More evidence of the ensuing humanitarian crisis emerges in the SMM’s report of August 12 from the city of Pervomais’k, some 45 miles west of Luhansk:

10,000 of Pervomais’k’s 80,000 inhabitants remained in the town. The town, they said, was being shelled by both Ukrainian military forces and irregular armed forces groups. The result, they said, was that almost all apartment blocks in the town had sustained damage and only 30% of detached houses were intact. They said that 200 people had been killed in the town and more than 400 wounded since the shelling allegedly started on 22 July, with the dead being buried in courtyards.

The OSCE reports are also—not surprisingly—painting a picture of an increasingly polarized Ukrainian society. Reports of dueling pro and antigovernment protests in the eastern city of Kharkiv on August 10 put paid to the notion, tirelessly put forward by pro-Maidan mouthpieces, that Vladimir Putin has unwittingly ‘unified’ Ukraine as never before. The SMM report of August 12 notes that IDP’s from the east are facing discrimination in housing and other incidents of harassment from their Western compatriots. A director of a real estate concern in Kiev told the SMM that “many landlords in the capital city did not want to rent their apartments to IDP from Donbas for economic reasons and differences in mentality.” The result is that many IDP’s are living in temporary camps, which, according to the report, are ill equipped for the coming winter.

While the reaction of the American media to the OSCE reports has been to ignore them, the response by State Department automaton Marie Harf has been to dismiss them, all the while endeavoring to absolve Kiev of any responsibility whatsoever for the humanitarian crisis.

Consider this exchange at a State Department briefing on July 30:

QUESTION: Are you concerned at all that, as you have said with Israel, that they [Kiev] are not living up to their own high standards? Are you – do you have the same concerns in Ukraine, that the Ukrainian military is not doing enough to prevent civilian casualties?

Ms. Harf: Well, look, we are going to also hold them to their commitments on – particularly with – when we talk about exclusion zones, right, when we’ve talked about ceasefires, but also in protecting civilian casualties, we’ve seen them exercise extraordinary restraint in the face of incredible opposition from the Russians, and we’ll continue working with them. (emphasis added).

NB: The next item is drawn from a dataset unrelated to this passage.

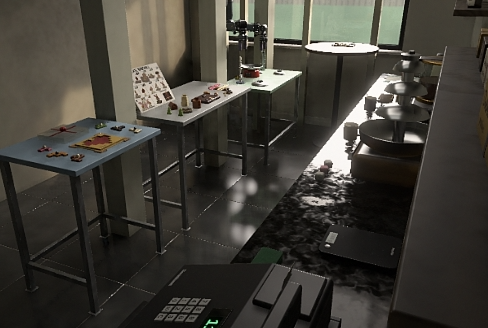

QUESTION: Okay, when you say the Ukrainians have a responsibility to protect their citizens in their own country, does that apply to all Ukrainians, all people in Ukrainian soil?

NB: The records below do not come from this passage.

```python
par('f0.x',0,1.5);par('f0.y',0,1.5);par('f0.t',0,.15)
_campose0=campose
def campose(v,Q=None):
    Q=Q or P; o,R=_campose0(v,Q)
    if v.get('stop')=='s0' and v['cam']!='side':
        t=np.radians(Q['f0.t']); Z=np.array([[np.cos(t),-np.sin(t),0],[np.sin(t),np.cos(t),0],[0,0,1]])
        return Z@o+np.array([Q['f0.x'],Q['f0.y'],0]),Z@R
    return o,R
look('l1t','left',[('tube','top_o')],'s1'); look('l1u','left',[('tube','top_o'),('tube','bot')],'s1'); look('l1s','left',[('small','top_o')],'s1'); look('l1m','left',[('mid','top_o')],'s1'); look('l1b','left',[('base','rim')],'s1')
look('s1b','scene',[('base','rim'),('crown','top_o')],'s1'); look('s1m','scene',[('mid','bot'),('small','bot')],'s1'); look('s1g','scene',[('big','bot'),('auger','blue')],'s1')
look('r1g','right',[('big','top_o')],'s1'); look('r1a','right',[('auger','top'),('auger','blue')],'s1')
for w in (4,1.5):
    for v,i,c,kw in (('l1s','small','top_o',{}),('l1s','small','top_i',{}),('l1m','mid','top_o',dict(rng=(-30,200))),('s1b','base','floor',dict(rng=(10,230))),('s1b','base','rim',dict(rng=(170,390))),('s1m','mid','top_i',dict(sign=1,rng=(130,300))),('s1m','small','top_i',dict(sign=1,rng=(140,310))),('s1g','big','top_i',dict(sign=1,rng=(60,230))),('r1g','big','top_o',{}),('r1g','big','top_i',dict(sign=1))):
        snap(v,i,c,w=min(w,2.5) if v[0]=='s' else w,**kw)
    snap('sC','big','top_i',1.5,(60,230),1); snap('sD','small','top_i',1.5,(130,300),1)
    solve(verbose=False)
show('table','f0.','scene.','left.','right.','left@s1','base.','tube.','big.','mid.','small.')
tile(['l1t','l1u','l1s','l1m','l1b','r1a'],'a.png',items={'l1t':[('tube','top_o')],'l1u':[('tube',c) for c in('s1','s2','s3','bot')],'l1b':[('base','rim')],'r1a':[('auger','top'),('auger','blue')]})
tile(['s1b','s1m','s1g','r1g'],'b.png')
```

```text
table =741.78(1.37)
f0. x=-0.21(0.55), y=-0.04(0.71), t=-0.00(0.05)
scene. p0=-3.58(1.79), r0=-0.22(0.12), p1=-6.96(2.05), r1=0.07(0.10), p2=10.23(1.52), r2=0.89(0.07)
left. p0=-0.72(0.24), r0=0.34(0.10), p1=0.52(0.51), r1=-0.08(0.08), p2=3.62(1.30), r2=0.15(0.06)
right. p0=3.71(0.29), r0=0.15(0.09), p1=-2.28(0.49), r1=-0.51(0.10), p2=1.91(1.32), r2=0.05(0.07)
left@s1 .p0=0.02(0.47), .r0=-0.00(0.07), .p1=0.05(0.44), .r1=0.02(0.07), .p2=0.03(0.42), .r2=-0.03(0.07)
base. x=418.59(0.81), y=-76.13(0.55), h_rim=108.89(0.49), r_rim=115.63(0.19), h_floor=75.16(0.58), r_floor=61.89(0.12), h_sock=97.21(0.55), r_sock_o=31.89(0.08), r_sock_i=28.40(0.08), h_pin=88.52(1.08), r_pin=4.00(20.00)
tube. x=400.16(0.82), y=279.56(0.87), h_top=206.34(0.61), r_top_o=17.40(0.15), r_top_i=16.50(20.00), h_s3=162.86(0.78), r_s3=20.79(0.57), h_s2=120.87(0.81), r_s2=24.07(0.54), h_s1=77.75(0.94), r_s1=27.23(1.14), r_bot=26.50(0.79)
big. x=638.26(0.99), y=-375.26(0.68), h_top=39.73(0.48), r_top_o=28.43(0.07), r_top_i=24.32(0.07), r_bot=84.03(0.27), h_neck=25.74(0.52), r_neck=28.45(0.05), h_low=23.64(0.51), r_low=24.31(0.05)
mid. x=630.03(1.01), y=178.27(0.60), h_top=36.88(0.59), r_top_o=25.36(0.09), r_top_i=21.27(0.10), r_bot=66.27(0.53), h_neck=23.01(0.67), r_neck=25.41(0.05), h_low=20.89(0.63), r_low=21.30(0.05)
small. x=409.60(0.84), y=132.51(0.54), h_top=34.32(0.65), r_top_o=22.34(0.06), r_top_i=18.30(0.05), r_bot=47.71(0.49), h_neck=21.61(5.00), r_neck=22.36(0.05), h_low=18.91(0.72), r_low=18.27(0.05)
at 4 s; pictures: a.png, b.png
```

MS. HARF: What – I don’t understand the crux of your question.

Sadly, one can’t help but believe her.

Yet on the other hand, perhaps it’s more comfortable for her to feign ignorance than acknowledge what the State Department and U.S. intelligence agencies undoubtedly know: that ill-trained, far-right paramilitary forces have played a crucial role in the latter stages of Kiev’s military operation in the east. According to a report last week in The Telegraph, battalions that espouse neo-Nazi, white supremacist and anti-Semitic views with “several thousand men under their command” are acting as the tip of the spear in the Donbas campaign. One such battalion, the Azov, is said to have attracted fighters with similar neofascist views from as far afield as Ireland and Sweden.

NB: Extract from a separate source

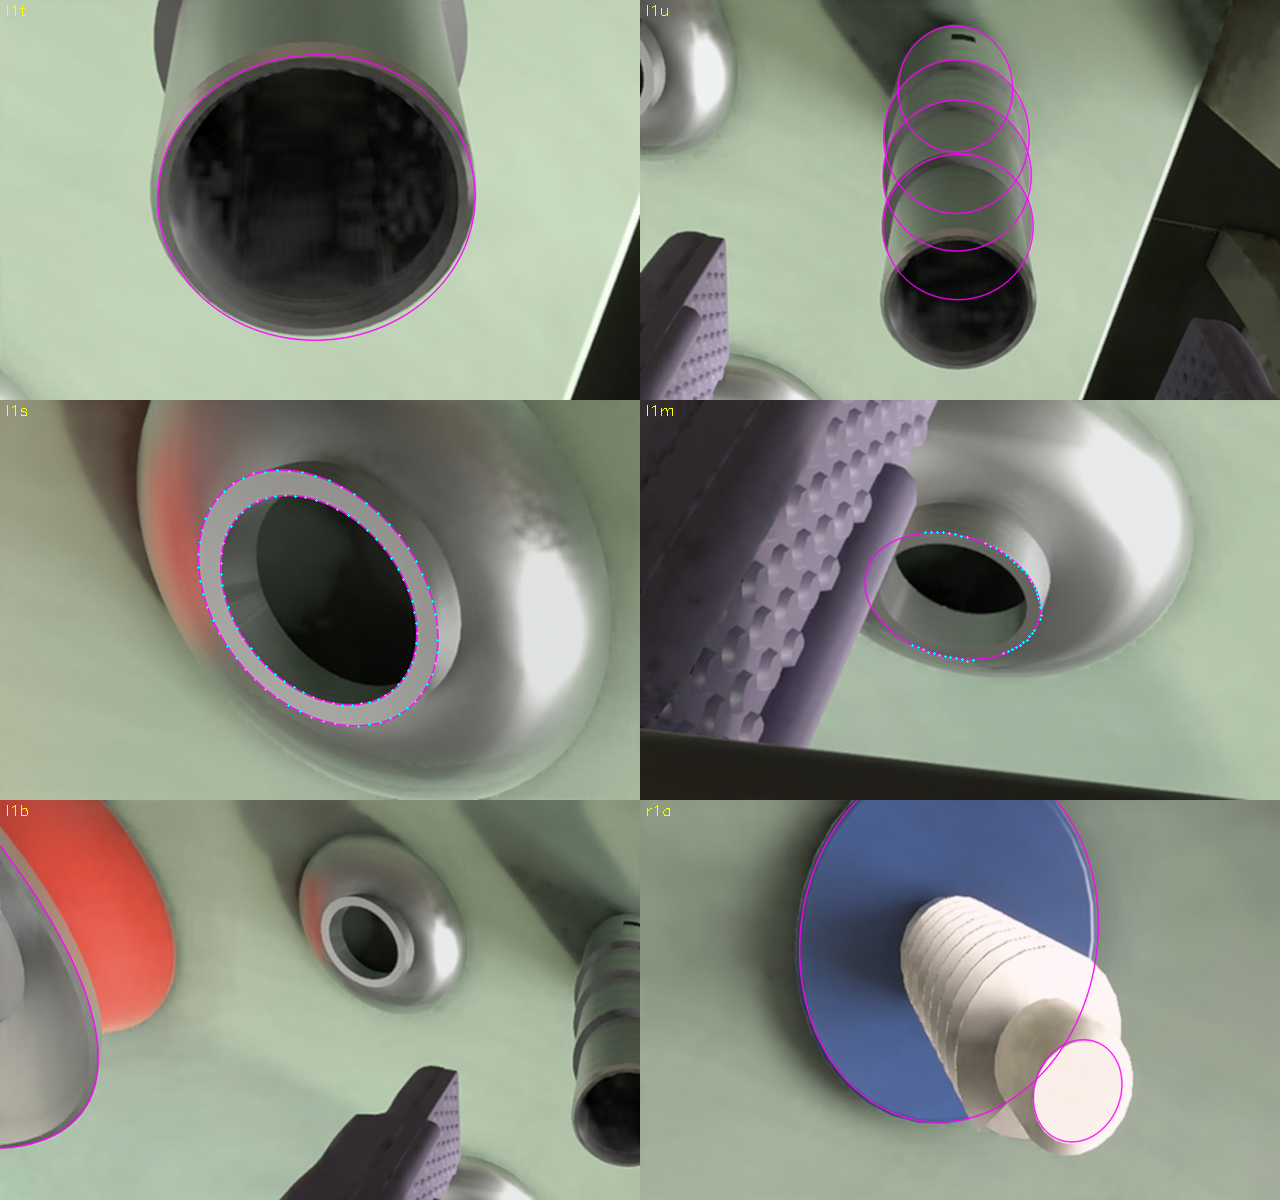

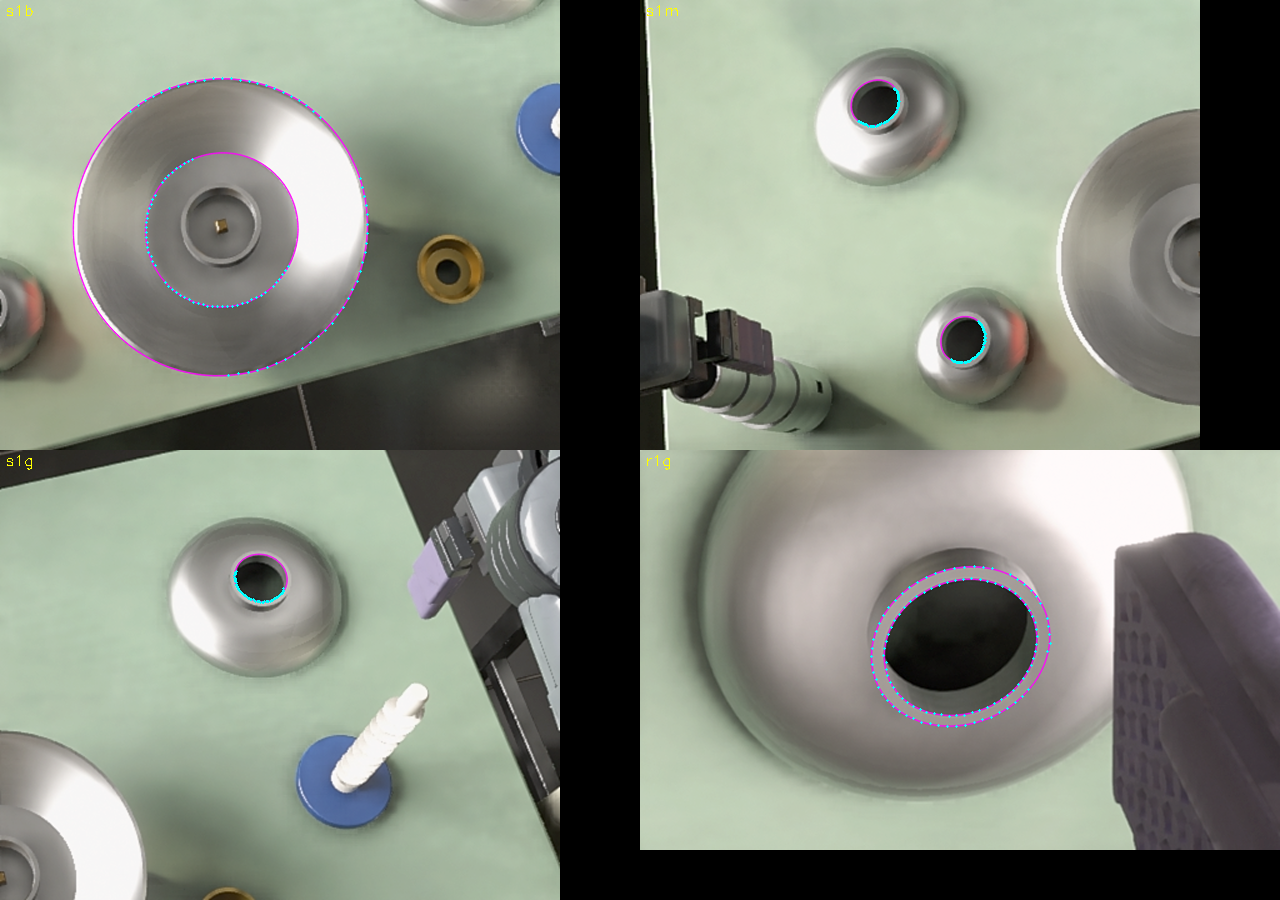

Sunday’s talks in Berlin between the foreign ministers of Russia, Ukraine, France and Germany yielded little in the way of progress toward a cease-fire, much less toward any sort of negotiated settlement. Meanwhile, Ukrainian forces have again started shelling the cities of Donetsk and Luhansk, while the rebels reportedly shot down a Ukrainian fighter jet on Sunday. So while the crisis seems primed for a major escalation, the response from the American media and our ever-complacent Commander-in-Chief has been to simply turn a blind eye towards this rapidly unfolding catastrophe.

James W. Carden is a contributing editor of The American Conservative.